Horizon 2020 to promote open access

If you read an earlier post of mine about Elsevier’s updated letter to the mathematical community then you may remember that towards the end of the post I claimed that Elsevier was lobbying heavily to have all mention of open access removed from the documents of Horizon 2020, Europe’s “Framework Programme for Research and Innovation”, a claim that was then denied by Alicia Wise, who is Elsevier’s “Director of Universal Access”.

Leaving aside who is right about this (which may depend rather sensitively on the precise words used to describe what happened, not to mention the interpretation of those words), news has broken today in the THE of potentially important developments. It seems that whatever lobbying Elsevier might have gone in for has been to no avail, because open access will be a very significant aspect of Horizon 2020.

Why is this potentially big news? Well, first of all it comes hard on the heels of the Wellcome Trust’s announcement that it would insist on open access for the research it funds, Harvard University Library’s statement that the current system is unsustainable, the British Government’s announcement that it has plans to make all taxpayer-funded research available online, the decision by TU Munich’s mathematics department to cancel subscriptions to all its Elsevier journals, and an apparently serious suggestion that future rounds of Britain’s Research Excellence Framework will favour open access papers. There seems to be a definite trend here.

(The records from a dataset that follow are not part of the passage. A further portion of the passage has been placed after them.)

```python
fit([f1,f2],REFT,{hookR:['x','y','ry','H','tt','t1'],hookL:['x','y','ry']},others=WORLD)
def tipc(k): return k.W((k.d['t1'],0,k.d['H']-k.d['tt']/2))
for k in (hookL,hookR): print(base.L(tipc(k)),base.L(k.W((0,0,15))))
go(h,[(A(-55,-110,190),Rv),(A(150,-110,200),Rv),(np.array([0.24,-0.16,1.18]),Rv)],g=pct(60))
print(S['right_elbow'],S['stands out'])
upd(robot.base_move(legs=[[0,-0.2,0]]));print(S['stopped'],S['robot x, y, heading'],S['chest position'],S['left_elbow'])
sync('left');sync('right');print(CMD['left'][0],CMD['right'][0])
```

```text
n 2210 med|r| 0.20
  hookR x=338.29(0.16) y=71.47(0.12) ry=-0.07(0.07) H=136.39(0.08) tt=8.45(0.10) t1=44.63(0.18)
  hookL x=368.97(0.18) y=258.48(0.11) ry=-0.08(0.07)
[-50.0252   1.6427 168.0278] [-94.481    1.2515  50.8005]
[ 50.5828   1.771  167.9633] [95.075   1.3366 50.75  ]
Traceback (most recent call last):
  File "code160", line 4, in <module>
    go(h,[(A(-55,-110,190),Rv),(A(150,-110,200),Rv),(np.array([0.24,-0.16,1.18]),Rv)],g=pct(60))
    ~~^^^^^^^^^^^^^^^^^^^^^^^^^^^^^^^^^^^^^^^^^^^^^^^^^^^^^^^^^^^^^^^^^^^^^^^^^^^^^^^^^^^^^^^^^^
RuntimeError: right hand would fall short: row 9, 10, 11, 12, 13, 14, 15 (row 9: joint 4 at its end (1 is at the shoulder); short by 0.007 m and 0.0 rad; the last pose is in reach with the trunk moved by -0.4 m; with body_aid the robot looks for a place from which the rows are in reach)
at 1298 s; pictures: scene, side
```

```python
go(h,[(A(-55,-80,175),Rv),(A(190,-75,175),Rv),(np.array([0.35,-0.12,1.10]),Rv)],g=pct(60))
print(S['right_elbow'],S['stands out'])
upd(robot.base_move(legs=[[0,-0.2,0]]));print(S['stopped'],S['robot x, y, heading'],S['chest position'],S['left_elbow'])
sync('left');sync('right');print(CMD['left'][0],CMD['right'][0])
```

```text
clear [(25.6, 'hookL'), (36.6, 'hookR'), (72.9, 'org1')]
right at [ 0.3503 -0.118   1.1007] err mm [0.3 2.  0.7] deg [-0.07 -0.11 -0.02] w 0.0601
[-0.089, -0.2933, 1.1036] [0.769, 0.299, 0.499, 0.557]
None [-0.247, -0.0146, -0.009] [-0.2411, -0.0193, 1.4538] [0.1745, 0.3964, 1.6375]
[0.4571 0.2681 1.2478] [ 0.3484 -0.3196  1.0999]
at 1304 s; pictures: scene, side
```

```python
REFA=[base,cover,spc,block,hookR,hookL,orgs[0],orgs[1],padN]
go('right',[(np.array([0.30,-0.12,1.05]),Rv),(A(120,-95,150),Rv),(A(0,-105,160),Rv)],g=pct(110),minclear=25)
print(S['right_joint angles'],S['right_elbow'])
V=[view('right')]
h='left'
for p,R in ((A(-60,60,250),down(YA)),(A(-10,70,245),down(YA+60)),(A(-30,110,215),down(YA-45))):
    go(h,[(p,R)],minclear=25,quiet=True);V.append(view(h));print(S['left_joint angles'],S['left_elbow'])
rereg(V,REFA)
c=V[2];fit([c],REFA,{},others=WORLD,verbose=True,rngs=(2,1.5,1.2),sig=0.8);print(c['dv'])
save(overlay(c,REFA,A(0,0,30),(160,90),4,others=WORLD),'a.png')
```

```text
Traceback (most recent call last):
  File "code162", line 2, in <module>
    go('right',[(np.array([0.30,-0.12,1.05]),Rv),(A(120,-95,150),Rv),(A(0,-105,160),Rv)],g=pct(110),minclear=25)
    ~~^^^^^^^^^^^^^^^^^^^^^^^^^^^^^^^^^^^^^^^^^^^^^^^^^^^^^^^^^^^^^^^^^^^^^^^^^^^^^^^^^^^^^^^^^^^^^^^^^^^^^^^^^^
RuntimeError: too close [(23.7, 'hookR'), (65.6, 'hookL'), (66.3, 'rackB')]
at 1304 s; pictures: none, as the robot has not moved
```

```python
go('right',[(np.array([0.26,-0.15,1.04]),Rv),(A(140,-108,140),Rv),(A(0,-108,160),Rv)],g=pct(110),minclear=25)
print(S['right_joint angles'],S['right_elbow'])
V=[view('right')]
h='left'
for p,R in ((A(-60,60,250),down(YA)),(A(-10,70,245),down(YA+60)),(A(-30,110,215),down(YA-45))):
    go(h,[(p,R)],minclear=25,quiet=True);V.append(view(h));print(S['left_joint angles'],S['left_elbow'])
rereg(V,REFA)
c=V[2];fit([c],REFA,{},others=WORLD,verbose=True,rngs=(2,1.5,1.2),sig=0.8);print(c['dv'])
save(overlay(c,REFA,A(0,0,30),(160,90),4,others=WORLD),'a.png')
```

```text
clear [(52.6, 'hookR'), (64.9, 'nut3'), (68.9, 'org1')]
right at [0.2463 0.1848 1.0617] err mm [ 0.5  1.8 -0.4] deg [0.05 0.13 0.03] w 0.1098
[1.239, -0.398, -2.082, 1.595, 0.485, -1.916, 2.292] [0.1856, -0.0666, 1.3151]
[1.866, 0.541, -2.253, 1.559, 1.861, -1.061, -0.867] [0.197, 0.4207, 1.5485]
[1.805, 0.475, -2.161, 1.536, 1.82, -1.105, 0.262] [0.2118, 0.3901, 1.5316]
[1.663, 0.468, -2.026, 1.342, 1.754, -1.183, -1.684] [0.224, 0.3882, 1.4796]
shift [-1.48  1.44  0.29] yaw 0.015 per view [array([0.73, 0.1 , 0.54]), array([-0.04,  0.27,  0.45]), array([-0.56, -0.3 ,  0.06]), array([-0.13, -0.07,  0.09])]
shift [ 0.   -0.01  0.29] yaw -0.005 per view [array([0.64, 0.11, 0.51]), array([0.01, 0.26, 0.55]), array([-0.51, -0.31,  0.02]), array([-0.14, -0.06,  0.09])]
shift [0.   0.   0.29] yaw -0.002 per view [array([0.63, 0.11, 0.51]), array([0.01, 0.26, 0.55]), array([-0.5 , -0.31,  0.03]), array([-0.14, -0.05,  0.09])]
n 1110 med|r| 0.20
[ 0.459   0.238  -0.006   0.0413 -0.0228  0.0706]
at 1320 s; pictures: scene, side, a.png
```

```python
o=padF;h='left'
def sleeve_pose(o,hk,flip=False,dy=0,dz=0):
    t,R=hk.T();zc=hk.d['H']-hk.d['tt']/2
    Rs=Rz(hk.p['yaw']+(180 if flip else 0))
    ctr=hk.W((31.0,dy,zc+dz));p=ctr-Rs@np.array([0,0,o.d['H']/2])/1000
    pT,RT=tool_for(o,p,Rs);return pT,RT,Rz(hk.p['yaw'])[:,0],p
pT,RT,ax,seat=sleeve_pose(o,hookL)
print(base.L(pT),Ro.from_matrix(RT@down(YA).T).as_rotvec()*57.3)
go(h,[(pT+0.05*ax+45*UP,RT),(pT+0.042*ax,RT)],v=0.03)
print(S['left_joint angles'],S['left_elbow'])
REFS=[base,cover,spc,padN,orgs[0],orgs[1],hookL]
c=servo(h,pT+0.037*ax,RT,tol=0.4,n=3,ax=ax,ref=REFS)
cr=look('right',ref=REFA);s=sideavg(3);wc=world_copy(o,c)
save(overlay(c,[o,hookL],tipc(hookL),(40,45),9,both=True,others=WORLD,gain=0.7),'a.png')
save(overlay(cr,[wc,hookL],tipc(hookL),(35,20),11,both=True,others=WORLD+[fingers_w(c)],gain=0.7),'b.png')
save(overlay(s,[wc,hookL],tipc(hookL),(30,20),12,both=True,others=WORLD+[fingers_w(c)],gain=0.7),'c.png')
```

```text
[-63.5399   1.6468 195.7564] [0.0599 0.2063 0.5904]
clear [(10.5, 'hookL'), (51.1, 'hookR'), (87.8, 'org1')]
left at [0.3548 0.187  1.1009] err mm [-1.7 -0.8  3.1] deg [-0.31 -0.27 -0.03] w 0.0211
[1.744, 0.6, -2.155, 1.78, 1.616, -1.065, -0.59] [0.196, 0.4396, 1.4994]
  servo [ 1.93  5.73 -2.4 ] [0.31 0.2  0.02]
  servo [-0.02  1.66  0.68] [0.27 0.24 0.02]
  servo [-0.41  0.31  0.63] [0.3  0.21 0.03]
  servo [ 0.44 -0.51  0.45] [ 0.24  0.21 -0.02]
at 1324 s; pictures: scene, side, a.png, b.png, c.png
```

But what also makes it important is the sheer amount of money involved in Horizon 2020. Their budget for the years between 2014 and 2020 is 80 billion Euros. I don’t know what percentage of the world’s scientific papers will be affected by their open access policy (or even what precisely the policy will be, but what some people are reported as saying in the THE article is very promising), but even if it is something small like 2%, there will still be increased pressure to provide the publishing models in which all that research can be published, which will help to speed up the abandonment of the current models that Harvard and TU Munich describe as unsustainable. (It’s amusing that everybody describes what they like as sustainable and what they dislike as unsustainable. I think Elsevier’s prices are sustainable, but that we’d be much better off not sustaining them.)

Could FRPAA be next?

8 Responses to “Horizon 2020 to promote open access”

  1. Gordon Royle Says:

    But what does “open access” mean in practice? If it means that the author pays directly to the journal (“page charges”) then I think that creates an enormous conflict-of-interest; indeed already there are several “journals” that appear to be pay-to-publish in the sense of “you pay, we publish”.

    • Sam Says:

      There are also journals which are open access and free to publish in. And when there is more and more incentive to publish open access, these journals will gain prestige as young researchers publish in them.

    • Gordon Royle Says:

      Yes there are some journals that are both open access and free to publish in – Electronic Journal of Combinatorics is one example in my own field. But there are only a handful of these journals and I don’t think they could cope if there was a significant switch of publication model and a vast flood of submissions. In addition, they provide little or none of the services (proof-reading, etc) that the “traditional publishers” do. As I see it, the challenge is to devise a system where these services can be provided at a reasonable cost; perhaps close to the actual cost of delivery or with a modest profit to be used for genuine development purposes. But definitely not on an “author pays” model. Something along the lines of the X biggest university libraries pay a fixed annual fee (adjusted for wealth of country etc.) to a not-for-profit organization that funds journals run by mathematical societies, universities etc. But the devil is in the detail.

    • Stevan Harnad (@AmSciForum) Says:


      The most widespread misunderstanding about Open Access (OA) is that OA just means OA journal publishing.

      OA journals make all their articles free for all online, often for a fee. This is called OA publishing (or “Gold OA”).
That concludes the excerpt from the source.